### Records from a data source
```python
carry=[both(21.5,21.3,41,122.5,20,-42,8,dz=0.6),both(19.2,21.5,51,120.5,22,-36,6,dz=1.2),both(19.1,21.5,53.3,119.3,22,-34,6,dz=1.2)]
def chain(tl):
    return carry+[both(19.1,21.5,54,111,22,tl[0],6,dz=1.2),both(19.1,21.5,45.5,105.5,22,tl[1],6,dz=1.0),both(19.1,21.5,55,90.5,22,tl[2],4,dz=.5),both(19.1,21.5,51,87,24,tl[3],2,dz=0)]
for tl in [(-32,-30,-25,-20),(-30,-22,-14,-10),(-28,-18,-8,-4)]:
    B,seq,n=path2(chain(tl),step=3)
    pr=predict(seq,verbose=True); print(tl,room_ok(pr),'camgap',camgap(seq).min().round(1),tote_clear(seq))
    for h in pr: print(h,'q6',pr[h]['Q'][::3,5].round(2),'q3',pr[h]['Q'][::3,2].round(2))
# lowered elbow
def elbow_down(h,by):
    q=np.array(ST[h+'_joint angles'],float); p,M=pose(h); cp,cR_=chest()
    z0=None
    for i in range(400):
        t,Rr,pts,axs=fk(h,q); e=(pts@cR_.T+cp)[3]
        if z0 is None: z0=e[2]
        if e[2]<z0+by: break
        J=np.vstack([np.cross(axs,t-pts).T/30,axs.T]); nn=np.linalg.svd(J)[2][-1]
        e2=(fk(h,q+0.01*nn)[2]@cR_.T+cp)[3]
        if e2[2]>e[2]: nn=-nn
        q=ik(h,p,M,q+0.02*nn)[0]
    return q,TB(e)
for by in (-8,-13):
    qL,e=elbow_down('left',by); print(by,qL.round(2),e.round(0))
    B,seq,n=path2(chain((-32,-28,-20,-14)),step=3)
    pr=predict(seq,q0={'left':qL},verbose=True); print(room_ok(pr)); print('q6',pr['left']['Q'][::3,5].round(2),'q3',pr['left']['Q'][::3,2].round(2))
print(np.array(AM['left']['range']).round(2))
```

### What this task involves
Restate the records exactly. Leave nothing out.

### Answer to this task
```python
carry=[both(21.5,21.3,41,122.5,20,-42,8,dz=0.6),both(19.2,21.5,51,120.5,22,-36,6,dz=1.2),both(19.1,21.5,53.3,119.3,22,-34,6,dz=1.2)]
def chain(tl):
    return carry+[both(19.1,21.5,54,111,22,tl[0],6,dz=1.2),both(19.1,21.5,45.5,105.5,22,tl[1],6,dz=1.0),both(19.1,21.5,55,90.5,22,tl[2],4,dz=.5),both(19.1,21.5,51,87,24,tl[3],2,dz=0)]
for tl in [(-32,-30,-25,-20),(-30,-22,-14,-10),(-28,-18,-8,-4)]:
    B,seq,n=path2(chain(tl),step=3)
    pr=predict(seq,verbose=True); print(tl,room_ok(pr),'camgap',camgap(seq).min().round(1),tote_clear(seq))
    for h in pr: print(h,'q6',pr[h]['Q'][::3,5].round(2),'q3',pr[h]['Q'][::3,2].round(2))
# lowered elbow
def elbow_down(h,by):
    q=np.array(ST[h+'_joint angles'],float); p,M=pose(h); cp,cR_=chest()
    z0=None
    for i in range(400):
        t,Rr,pts,axs=fk(h,q); e=(pts@cR_.T+cp)[3]
        if z0 is None: z0=e[2]
        if e[2]<z0+by: break
        J=np.vstack([np.cross(axs,t-pts).T/30,axs.T]); nn=np.linalg.svd(J)[2][-1]
        e2=(fk(h,q+0.01*nn)[2]@cR_.T+cp)[3]
        if e2[2]>e[2]: nn=-nn
        q=ik(h,p,M,q+0.02*nn)[0]
    return q,TB(e)
for by in (-8,-13):
    qL,e=elbow_down('left',by); print(by,qL.round(2),e.round(0))
    B,seq,n=path2(chain((-32,-28,-20,-14)),step=3)
    pr=predict(seq,q0={'left':qL},verbose=True); print(room_ok(pr)); print('q6',pr['left']['Q'][::3,5].round(2),'q3',pr['left']['Q'][::3,2].round(2))
print(np.array(AM['left']['range']).round(2))
```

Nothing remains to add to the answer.